Quelle audace ! Quel culot ! Quelle bouffée d’air frais ! Quel courage ! On s’est enthousiasmé sur la toile pour nos deux héros. Alors, quitte à jouer les mauvais coucheurs, je dois vous confesser que je suis un peu dubitatif. Il faut dire que j’ai encore en tête une petite histoire qui me semble éclairante sur le « courage » de Gilles Lellouche.

C’était il y a deux ans, dans l’émission de Géraldine Muhlmann, Cactus, sur Paris Première. Ce soir-là, l’un et l’autre nous étions moqués d’un petit film d’éducation destiné aux élèves de primaire, Le baiser de la lune et les petits poissons, censé sensibiliser nos rejetons aux charmes de la différence, en l’occurrence de l’homosexualité. Une sorte d’éloge de la tolérance dégoulinant de bons sentiments, une niaiserie dans l’air du temps. Nous n’avions pas quitté les studios que nos habituels bien-pensants partaient en chasse : nous étions tous les deux d’affreux homophobes.

Tout cela aurait prêté à rire si, la semaine suivante, sommés de nous expliquer par une presse et des associations soucieuses de couper quelques têtes déplaisantes, nous ne nous étions pas retrouvés sur le même plateau.
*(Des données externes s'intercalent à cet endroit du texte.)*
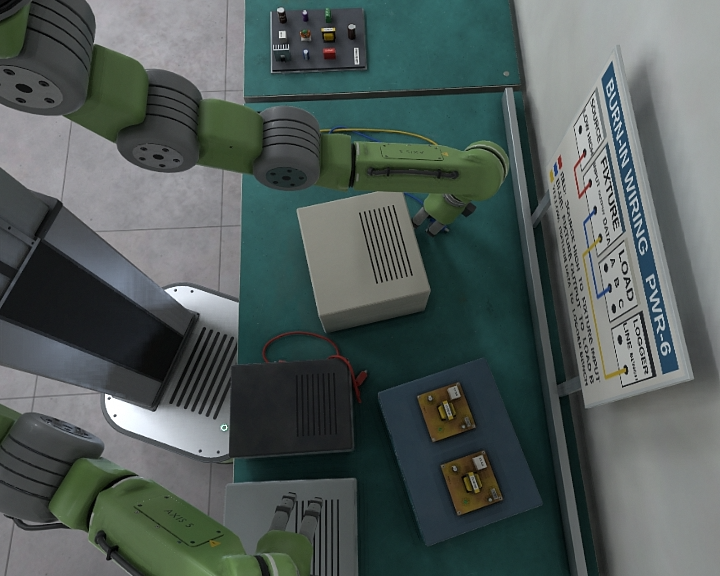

Et là, alors que je m’étonnais d’un tel charivari et refusait, bien sûr, de présenter la moindre excuse, quelle ne fut pas ma stupeur d’entendre notre homme se lancer dans une autocritique en règle. Il y allait de sa réputation, on l’avait mal compris, il ne pouvait être celui qu’on soupçonnait qu’il fût. J’en étais mal à l’aise. Pour lui cela va sans dire. Mais que voulez-vous, une carrière vaut bien quelques petites humiliations.

Alors, le courage, l’audace de Gilles Lellouche… Mais son sens du marketing, ça oui, je suis d’accord.